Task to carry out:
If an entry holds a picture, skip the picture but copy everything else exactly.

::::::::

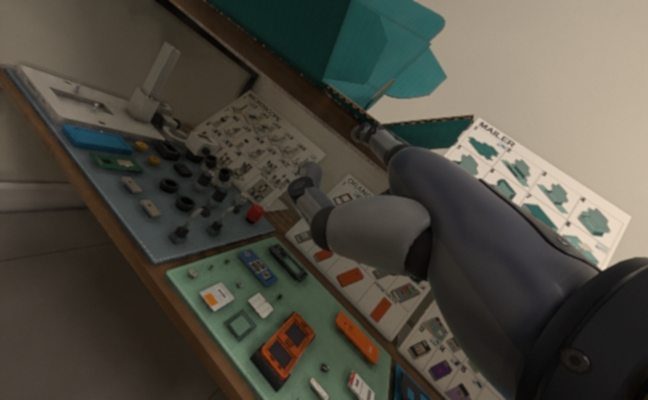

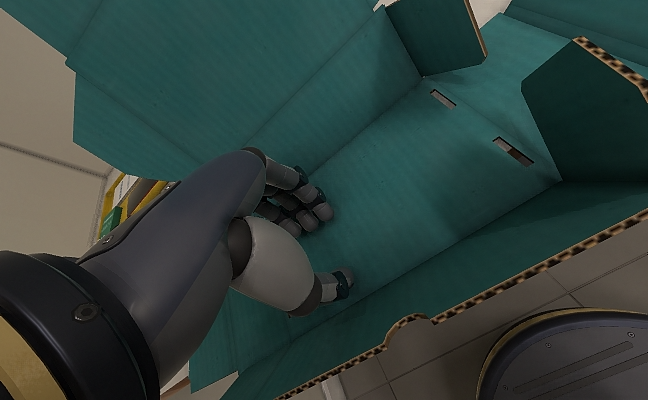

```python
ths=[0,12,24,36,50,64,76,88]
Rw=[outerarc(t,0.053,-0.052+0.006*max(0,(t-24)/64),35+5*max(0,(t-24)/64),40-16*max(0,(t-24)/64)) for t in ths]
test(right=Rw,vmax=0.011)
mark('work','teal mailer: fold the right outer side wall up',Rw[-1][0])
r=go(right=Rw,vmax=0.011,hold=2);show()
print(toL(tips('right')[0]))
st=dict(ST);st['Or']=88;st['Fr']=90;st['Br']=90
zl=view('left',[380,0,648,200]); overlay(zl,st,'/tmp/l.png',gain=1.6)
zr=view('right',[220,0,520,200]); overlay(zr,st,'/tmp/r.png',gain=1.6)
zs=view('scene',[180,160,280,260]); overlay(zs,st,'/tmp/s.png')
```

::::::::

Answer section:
```python
ths=[0,12,24,36,50,64,76,88]
Rw=[outerarc(t,0.053,-0.052+0.006*max(0,(t-24)/64),35+5*max(0,(t-24)/64),40-16*max(0,(t-24)/64)) for t in ths]
test(right=Rw,vmax=0.011)
mark('work','teal mailer: fold the right outer side wall up',Rw[-1][0])
r=go(right=Rw,vmax=0.011,hold=2);show()
print(toL(tips('right')[0]))
st=dict(ST);st['Or']=88;st['Fr']=90;st['Br']=90
zl=view('left',[380,0,648,200]); overlay(zl,st,'/tmp/l.png',gain=1.6)
zr=view('right',[220,0,520,200]); overlay(zr,st,'/tmp/r.png',gain=1.6)
zs=view('scene',[180,160,280,260]); overlay(zs,st,'/tmp/s.png')
```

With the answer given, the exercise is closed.